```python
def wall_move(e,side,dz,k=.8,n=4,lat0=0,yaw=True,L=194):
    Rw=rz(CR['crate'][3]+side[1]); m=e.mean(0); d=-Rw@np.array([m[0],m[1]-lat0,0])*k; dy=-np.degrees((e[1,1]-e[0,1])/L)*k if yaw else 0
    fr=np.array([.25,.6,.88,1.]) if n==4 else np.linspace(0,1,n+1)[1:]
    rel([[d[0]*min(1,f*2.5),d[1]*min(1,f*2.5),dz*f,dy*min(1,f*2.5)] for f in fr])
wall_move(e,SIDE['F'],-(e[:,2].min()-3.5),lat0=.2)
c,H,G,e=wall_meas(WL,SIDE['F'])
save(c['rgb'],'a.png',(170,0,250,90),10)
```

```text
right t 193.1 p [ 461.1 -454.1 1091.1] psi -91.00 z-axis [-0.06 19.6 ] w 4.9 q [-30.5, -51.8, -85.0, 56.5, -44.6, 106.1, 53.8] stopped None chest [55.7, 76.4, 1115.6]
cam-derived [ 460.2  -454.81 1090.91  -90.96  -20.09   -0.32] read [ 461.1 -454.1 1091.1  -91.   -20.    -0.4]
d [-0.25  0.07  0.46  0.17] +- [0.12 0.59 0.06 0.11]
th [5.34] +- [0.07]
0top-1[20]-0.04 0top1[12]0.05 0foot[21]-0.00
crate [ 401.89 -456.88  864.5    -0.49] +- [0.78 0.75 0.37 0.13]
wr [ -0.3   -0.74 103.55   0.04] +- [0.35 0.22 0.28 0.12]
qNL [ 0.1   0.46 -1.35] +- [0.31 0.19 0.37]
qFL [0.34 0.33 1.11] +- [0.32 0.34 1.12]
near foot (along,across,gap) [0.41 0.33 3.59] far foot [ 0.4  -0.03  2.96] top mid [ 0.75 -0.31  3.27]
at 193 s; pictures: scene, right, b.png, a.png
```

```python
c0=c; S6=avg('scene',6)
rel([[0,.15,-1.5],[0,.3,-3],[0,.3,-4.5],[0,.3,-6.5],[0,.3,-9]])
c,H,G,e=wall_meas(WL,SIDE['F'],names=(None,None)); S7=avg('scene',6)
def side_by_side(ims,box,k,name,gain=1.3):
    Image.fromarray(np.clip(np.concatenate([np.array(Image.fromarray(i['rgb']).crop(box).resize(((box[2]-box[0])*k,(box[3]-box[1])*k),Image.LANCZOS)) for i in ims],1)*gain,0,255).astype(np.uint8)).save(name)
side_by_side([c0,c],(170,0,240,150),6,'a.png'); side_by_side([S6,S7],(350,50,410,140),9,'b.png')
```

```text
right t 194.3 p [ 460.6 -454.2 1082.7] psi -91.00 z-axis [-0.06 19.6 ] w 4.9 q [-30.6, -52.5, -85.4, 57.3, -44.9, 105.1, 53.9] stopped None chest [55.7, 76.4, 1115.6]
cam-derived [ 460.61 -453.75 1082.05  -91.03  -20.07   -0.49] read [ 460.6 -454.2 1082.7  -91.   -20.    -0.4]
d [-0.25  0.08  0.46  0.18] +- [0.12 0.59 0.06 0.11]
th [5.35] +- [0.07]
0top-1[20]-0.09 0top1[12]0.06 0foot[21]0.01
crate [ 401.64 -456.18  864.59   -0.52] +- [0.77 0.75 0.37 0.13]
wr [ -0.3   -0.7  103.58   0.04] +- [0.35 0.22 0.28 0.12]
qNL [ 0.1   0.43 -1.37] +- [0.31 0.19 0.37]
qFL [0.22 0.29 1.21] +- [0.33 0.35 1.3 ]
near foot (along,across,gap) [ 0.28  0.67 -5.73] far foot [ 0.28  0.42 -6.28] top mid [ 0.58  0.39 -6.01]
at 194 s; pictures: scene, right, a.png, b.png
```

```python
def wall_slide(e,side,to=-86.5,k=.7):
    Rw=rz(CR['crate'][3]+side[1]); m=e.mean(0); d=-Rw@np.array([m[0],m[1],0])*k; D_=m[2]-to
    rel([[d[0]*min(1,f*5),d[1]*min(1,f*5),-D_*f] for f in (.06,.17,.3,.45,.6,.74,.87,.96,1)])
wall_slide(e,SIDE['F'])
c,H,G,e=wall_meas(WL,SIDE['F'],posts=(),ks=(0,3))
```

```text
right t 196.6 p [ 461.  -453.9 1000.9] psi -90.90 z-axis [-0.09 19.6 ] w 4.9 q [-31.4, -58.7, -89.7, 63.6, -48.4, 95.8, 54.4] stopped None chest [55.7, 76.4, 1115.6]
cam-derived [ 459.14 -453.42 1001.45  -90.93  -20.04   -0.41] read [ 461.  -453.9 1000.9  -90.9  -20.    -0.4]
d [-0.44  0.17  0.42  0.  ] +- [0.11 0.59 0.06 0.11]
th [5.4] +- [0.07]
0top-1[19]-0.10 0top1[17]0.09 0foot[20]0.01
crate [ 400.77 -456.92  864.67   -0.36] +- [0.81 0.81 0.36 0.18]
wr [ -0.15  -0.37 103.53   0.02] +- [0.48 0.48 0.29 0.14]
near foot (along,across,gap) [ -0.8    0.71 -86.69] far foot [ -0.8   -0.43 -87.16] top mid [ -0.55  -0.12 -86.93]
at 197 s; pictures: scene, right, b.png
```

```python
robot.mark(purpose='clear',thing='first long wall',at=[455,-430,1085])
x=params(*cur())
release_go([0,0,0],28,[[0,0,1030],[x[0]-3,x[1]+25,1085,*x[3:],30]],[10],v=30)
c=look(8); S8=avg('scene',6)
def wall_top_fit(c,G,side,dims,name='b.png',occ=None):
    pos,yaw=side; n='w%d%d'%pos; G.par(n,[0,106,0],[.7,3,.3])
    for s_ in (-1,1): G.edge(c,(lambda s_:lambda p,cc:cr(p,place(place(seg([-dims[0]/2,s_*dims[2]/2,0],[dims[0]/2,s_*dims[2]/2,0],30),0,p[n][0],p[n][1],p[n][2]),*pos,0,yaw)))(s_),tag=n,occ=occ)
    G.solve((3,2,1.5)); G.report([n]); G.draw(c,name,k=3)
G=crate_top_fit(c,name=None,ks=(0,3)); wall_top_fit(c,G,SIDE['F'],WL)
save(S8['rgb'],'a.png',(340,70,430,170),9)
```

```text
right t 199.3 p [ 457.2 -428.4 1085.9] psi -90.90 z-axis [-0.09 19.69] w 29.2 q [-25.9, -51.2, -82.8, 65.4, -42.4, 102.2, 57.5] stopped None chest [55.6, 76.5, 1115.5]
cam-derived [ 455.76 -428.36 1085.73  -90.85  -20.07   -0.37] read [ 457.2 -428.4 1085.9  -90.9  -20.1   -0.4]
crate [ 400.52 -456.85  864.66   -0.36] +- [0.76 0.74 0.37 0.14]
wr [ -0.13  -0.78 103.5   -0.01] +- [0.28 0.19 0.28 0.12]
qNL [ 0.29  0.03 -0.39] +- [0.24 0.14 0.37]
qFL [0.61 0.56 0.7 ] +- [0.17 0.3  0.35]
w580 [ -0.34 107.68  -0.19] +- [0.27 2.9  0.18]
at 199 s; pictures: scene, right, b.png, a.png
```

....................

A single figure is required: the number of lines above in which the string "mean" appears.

2